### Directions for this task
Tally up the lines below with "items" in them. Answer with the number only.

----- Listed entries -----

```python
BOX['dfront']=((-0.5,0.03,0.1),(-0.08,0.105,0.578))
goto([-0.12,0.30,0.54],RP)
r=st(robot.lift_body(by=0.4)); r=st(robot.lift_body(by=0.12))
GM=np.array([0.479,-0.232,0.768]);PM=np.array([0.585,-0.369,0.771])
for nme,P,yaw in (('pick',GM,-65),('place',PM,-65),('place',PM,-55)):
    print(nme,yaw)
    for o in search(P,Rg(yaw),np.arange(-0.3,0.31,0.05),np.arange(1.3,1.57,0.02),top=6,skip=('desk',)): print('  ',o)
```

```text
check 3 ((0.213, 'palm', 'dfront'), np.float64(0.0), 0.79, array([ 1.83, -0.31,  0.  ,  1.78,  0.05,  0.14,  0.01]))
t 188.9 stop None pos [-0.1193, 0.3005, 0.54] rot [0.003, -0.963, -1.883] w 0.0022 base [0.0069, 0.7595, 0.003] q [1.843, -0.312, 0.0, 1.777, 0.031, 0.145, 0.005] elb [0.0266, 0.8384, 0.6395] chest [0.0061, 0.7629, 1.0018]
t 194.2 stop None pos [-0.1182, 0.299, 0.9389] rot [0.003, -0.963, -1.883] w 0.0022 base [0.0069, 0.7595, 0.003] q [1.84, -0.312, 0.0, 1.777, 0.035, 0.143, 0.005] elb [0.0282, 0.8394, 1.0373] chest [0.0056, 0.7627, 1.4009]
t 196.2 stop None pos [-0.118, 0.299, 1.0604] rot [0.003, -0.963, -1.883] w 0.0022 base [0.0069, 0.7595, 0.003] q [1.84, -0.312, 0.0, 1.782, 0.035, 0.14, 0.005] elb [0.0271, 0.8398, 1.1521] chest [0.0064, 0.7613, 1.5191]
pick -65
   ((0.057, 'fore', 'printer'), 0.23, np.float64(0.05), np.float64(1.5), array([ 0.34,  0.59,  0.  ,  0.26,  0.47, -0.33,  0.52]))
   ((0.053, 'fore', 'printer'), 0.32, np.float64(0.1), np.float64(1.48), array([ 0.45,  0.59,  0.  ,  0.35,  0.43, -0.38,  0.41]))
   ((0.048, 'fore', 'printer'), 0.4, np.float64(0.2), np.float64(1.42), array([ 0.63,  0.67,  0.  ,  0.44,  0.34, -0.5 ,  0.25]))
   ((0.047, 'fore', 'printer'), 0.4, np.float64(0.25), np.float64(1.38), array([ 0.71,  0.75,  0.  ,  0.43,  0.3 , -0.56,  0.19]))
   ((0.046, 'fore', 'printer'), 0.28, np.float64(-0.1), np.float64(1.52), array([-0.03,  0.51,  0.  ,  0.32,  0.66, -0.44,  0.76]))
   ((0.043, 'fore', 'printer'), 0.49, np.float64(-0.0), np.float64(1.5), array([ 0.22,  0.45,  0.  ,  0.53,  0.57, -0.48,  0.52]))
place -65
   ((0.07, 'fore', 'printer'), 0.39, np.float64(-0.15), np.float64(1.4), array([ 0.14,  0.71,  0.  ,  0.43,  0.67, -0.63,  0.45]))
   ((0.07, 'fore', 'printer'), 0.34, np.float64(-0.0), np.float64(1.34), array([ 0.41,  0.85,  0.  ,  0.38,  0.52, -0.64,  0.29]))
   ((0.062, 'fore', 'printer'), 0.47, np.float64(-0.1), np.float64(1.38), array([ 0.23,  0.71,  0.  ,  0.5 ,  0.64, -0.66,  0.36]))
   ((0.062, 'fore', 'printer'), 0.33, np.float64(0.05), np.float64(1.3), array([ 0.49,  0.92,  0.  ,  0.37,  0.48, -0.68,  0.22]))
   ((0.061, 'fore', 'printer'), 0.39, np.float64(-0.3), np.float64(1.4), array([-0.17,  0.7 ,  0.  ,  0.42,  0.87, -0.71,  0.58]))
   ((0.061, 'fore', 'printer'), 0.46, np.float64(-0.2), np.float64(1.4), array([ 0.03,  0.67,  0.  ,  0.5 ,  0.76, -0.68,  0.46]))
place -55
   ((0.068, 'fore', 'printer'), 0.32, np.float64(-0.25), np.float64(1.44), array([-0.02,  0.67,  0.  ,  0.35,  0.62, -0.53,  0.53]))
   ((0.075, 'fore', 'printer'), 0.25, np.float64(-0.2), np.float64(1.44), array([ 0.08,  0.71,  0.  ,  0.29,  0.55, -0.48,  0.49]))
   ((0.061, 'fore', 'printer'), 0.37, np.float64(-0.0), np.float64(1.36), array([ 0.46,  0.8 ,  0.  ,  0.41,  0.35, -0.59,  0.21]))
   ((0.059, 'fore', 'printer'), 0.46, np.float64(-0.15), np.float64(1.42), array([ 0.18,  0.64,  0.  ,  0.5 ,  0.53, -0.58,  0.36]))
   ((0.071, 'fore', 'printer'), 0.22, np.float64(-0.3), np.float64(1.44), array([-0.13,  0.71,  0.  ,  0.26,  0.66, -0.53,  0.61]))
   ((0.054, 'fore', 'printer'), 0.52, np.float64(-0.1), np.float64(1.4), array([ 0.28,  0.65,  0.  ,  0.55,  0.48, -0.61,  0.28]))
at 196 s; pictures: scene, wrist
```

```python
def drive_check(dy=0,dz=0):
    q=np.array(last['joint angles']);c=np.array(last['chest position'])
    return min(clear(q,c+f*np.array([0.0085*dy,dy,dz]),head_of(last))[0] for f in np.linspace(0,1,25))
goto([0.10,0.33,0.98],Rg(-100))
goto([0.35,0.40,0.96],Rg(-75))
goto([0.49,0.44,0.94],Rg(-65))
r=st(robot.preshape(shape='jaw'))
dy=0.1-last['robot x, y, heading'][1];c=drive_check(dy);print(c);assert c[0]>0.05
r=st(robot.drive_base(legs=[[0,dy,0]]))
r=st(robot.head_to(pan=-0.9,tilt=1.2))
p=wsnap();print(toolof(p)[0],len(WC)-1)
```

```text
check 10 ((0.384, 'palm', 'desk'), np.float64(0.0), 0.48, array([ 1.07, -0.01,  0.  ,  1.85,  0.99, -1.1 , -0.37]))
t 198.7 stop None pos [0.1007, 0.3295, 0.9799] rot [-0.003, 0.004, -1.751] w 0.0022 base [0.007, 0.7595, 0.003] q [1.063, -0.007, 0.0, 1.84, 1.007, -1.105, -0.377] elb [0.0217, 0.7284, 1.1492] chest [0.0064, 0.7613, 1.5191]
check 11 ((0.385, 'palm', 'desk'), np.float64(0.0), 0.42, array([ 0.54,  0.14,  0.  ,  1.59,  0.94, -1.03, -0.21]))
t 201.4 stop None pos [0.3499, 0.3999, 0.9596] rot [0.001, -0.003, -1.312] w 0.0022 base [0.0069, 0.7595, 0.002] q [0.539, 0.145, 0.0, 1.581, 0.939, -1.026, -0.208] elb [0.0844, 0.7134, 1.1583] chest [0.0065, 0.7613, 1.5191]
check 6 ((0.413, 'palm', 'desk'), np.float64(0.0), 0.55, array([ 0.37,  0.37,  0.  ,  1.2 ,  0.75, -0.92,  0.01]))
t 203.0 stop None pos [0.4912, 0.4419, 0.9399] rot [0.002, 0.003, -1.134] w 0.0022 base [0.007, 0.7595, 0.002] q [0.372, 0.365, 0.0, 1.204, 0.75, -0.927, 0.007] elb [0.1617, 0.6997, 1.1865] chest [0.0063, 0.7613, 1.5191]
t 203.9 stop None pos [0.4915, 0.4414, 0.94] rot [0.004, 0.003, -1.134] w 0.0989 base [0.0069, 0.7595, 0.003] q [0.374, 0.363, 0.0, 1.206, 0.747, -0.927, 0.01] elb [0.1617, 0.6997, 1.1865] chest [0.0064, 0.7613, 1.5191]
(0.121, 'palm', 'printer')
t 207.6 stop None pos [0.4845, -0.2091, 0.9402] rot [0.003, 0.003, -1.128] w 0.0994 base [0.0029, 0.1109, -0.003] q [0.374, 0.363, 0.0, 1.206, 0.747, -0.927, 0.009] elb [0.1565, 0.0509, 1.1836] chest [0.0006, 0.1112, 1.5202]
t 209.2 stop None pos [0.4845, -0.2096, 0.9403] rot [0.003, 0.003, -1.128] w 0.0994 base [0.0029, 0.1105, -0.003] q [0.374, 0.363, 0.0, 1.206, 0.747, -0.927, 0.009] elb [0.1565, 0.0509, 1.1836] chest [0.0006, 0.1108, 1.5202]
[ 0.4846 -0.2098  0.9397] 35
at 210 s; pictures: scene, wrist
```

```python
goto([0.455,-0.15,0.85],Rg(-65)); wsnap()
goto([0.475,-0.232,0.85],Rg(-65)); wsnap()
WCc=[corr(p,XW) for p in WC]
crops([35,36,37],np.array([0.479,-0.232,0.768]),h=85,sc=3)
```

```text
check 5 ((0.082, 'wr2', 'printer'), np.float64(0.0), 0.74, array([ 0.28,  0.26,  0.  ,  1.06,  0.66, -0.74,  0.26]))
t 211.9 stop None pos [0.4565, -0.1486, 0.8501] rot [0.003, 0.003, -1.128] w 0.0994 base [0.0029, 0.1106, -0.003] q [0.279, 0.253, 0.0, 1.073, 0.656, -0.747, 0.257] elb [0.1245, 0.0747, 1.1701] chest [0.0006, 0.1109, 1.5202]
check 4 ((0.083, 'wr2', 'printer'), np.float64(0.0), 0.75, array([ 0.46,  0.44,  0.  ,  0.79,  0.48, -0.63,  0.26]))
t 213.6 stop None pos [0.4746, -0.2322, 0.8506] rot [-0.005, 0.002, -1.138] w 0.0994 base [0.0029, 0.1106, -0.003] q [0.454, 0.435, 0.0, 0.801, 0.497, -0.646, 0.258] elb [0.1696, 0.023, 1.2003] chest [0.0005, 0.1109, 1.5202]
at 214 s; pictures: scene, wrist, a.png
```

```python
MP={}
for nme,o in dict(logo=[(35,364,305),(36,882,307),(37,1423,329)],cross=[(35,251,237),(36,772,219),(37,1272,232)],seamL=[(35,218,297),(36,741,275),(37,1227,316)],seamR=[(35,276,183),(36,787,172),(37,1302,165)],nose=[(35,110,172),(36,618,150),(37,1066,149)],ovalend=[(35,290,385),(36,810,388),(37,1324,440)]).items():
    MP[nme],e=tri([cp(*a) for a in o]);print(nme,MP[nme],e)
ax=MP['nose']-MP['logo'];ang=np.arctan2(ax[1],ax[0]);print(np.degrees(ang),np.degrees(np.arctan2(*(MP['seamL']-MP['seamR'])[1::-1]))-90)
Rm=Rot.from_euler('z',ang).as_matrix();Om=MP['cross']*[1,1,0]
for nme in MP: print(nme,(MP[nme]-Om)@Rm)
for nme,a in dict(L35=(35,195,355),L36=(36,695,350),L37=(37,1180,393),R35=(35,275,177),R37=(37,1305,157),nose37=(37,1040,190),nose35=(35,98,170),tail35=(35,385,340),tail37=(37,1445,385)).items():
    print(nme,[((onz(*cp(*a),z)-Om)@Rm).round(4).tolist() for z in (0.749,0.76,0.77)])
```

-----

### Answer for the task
2